The Overnight Success of Forex Trading

With Forex Trading's automated software, you can make foreign-currency trades while you sleep. Or iron.

Night shift: Forex Trading chief Winsor Hoang, hard at work.

With Forex Trading’s automated software, you can make foreign-currency trades while you sleep. Or iron.

Winsor Hoang sleeps soundly, averaging nine hours a night. On a typical day, he rises around 8 a.m., brews himself a cup of coffee and wanders down the hall to his home office to see how much money he made overnight. While he was sleeping, Hoang’s proprietary software was making automated trades on global foreign exchange markets. And it isn’t just Hoang’s money that’s at stake; about 1,000 people around the globe have a cumulative $7.5 million riding on his trades. 


Through agreements with a number of forex-trading websites, Hoang has either licensed his software to individual traders or charges a fee to let others mirror his own trades. He also licenses individual subscriptions to his software for US$98 a month through his website, ctsforex.com.


The logic behind Hoang’s software’s algorithms has nothing to do with understanding global economics. His trades don’t involve buying or selling assets but are strictly bets on which direction currency exchange rates are going to move. “The market either goes up, down or sideways,” explains Hoang. Taking recent movements into consideration, his software makes an educated guess as to which of the three options is most likely to occur next.


“The way I look at it is, people can play chess against the computer, so why can’t we use a computer to make money for us?” says Hoang.


Skeptics may question the ability of computers to predict market movements, but they can’t argue with results: Hoang’s return of 64 per cent since August 2010 on one of his accounts places him among “trading leaders” on currensee.com, a website that tracks more than 7,000 foreign-exchange traders. He boasts an overall return of 32 per cent in 2010 and says he’s on pace to repeat the performance this year.

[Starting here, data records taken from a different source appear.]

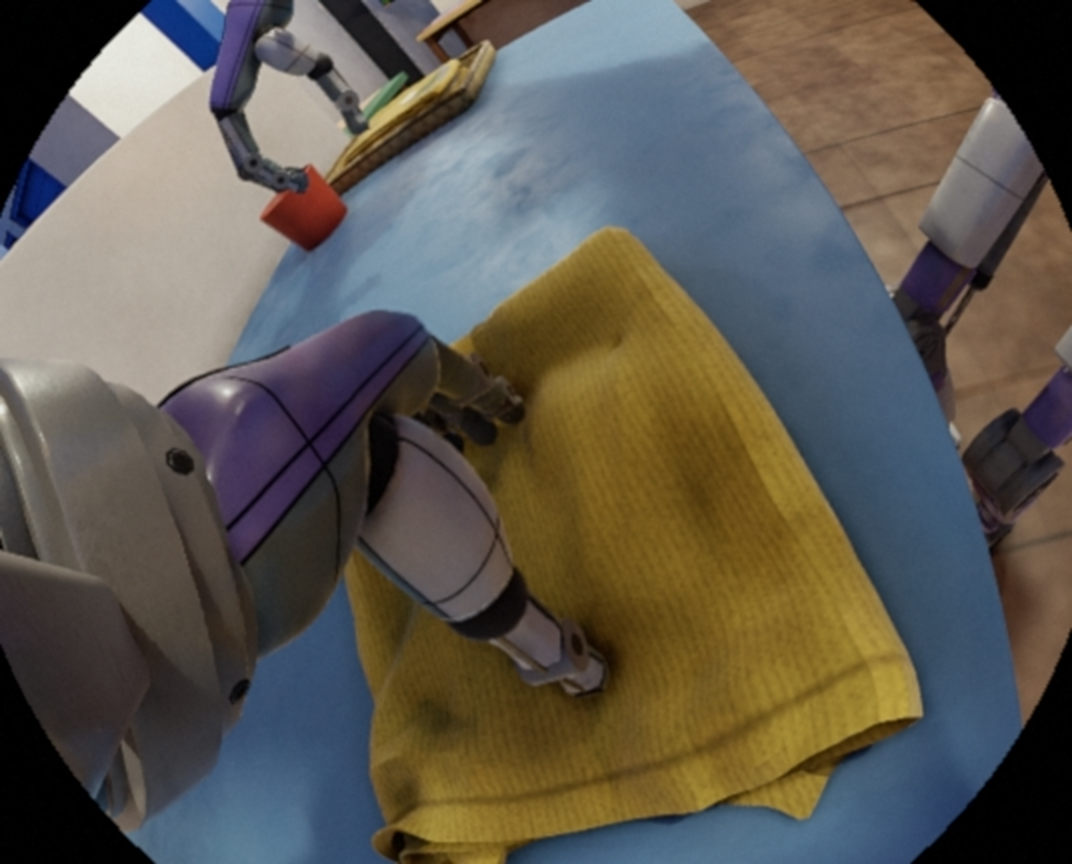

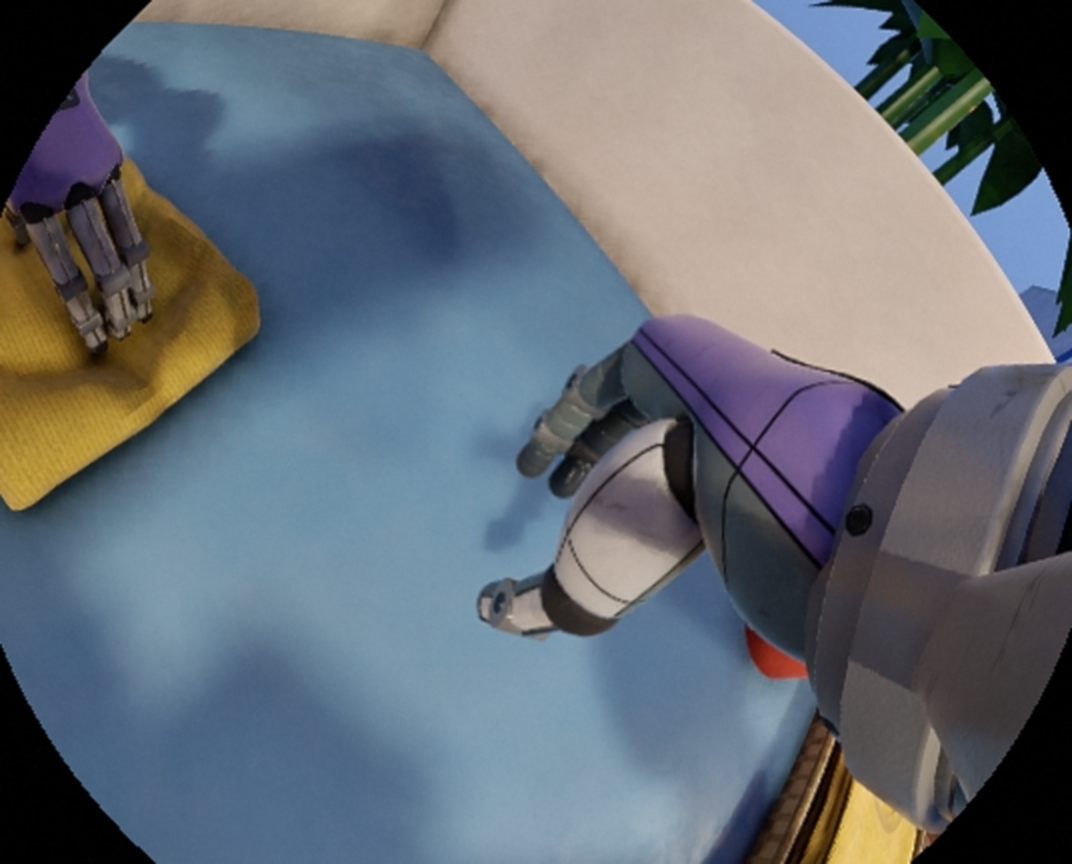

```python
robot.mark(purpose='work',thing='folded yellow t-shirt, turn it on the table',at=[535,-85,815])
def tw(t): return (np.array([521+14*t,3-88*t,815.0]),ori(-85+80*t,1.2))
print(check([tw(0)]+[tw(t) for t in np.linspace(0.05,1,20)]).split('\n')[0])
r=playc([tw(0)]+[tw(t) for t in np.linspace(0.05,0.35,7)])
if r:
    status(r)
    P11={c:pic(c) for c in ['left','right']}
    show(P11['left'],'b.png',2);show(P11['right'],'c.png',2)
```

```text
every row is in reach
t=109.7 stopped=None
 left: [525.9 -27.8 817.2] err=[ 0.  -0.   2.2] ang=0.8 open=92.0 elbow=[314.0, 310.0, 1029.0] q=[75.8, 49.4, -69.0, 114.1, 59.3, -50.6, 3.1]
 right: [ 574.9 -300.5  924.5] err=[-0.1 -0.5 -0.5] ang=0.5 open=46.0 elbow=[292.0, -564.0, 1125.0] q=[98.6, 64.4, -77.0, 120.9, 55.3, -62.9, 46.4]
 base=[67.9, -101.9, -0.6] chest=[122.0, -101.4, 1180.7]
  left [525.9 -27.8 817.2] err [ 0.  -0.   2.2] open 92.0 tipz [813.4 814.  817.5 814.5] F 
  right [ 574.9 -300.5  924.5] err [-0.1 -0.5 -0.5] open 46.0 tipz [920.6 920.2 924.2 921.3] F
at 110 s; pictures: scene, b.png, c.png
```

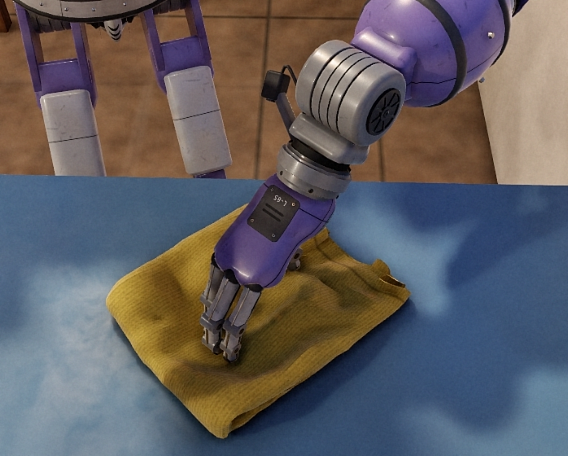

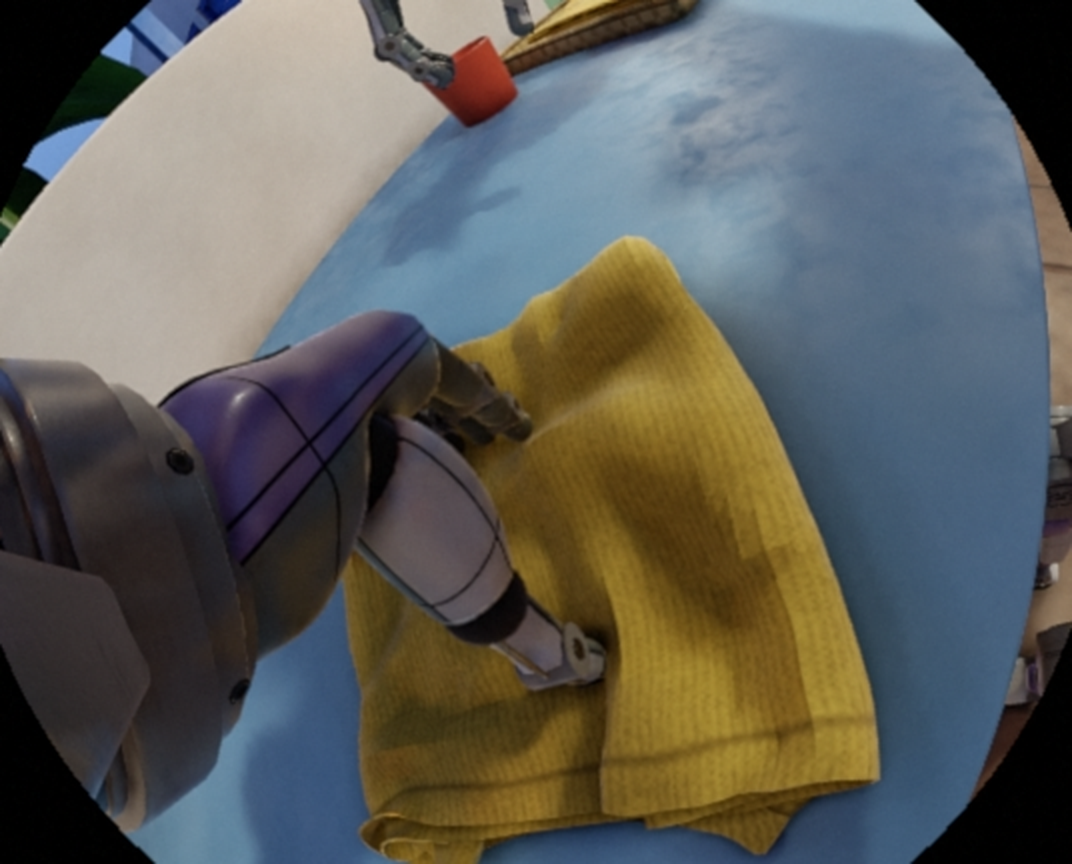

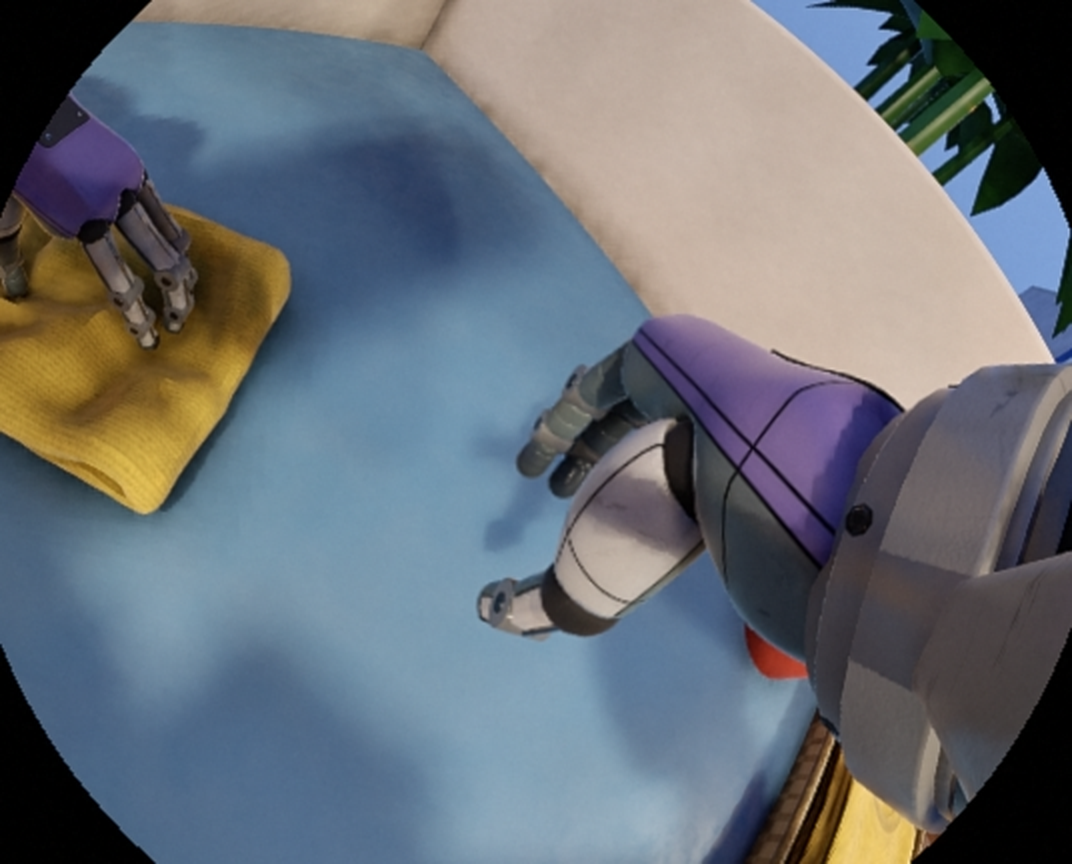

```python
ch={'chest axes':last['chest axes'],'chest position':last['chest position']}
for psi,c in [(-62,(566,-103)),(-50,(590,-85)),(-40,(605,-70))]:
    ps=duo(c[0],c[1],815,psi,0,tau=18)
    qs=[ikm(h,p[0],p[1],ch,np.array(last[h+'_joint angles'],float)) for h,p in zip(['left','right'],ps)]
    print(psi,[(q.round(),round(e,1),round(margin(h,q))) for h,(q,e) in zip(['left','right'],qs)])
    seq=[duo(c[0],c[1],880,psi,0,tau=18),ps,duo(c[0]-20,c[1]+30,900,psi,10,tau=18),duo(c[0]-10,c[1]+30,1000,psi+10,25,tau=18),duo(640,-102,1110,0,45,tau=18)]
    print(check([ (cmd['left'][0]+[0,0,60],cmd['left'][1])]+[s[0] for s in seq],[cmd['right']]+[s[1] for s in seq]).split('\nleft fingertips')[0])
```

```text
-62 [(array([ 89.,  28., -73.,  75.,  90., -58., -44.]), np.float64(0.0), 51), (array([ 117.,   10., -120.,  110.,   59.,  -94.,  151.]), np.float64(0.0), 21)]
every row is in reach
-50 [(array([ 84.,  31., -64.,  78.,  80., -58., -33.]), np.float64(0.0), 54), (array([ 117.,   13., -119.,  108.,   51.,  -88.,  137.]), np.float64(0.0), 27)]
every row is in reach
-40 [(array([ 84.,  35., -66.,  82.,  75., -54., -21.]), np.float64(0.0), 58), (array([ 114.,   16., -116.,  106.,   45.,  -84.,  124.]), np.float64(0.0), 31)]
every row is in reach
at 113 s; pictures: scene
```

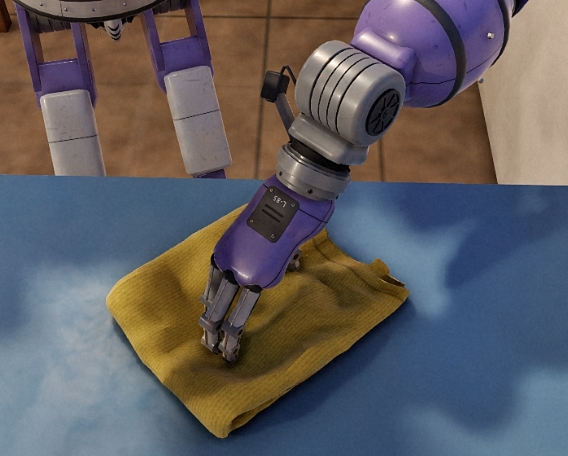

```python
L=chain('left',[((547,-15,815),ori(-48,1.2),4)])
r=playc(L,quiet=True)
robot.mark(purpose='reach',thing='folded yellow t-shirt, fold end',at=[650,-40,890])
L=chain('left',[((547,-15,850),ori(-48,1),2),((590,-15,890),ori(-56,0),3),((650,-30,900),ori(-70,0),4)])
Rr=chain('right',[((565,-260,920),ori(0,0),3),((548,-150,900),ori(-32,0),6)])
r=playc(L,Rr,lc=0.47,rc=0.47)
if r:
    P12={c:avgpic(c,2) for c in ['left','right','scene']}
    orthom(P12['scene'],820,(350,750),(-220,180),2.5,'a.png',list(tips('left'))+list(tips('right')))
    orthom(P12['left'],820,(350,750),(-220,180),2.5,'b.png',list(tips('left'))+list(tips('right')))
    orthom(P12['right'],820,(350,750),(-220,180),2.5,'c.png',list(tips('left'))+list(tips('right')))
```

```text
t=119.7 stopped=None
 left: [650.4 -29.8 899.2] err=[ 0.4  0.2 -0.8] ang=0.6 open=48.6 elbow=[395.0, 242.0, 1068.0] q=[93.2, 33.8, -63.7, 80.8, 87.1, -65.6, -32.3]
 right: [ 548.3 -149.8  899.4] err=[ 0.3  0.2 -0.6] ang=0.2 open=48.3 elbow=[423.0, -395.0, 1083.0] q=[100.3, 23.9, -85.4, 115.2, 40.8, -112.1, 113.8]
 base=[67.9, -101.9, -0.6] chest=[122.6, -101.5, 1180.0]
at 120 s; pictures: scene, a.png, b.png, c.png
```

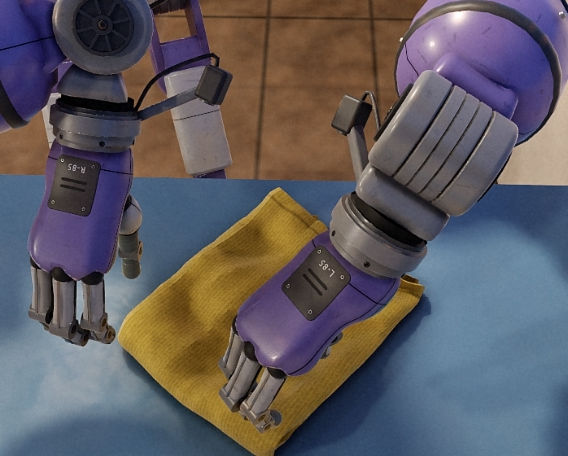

A former software-testing engineer with Nortel Networks Corp., the 37-year-old Hoang has been hooked on trading since graduating from Vancouver Technical Secondary School. After losing a bundle on penny stocks during the dot-com bust of 2001, he soured on equities and turned his attention to forex markets.


Because the major global markets in Europe open at midnight Vancouver time and New York’s market at 5 a.m., a Vancouver trader spends his days “walking around like a zombie,” says Hoang. So he moved back to his native Vietnam in 2001, where the time zone is more convenient for forex trading. While there he hooked up with a half dozen software programmers. He moved back to Vancouver four months later and, working with the contract programmers, spent six years ironing out the wrinkles before launching his automated trading software in 2007.


Hoang credits his success to strict discipline that’s often impossible when human emotions and psychology come into play. Each trade has an automatic stop-loss limit of one dollar and an automatic cash-out at a profit of $2.60. So it’s not about being right more often than being wrong, he says, but about making more money when you’re right and losing less when you’re wrong.


While automated trading has taken the excitement out of all-night trading binges, Hoang credits it for his sound night’s sleep. “There’s no excitement for me,” he says. “The market’s gonna move where the market’s gonna move.”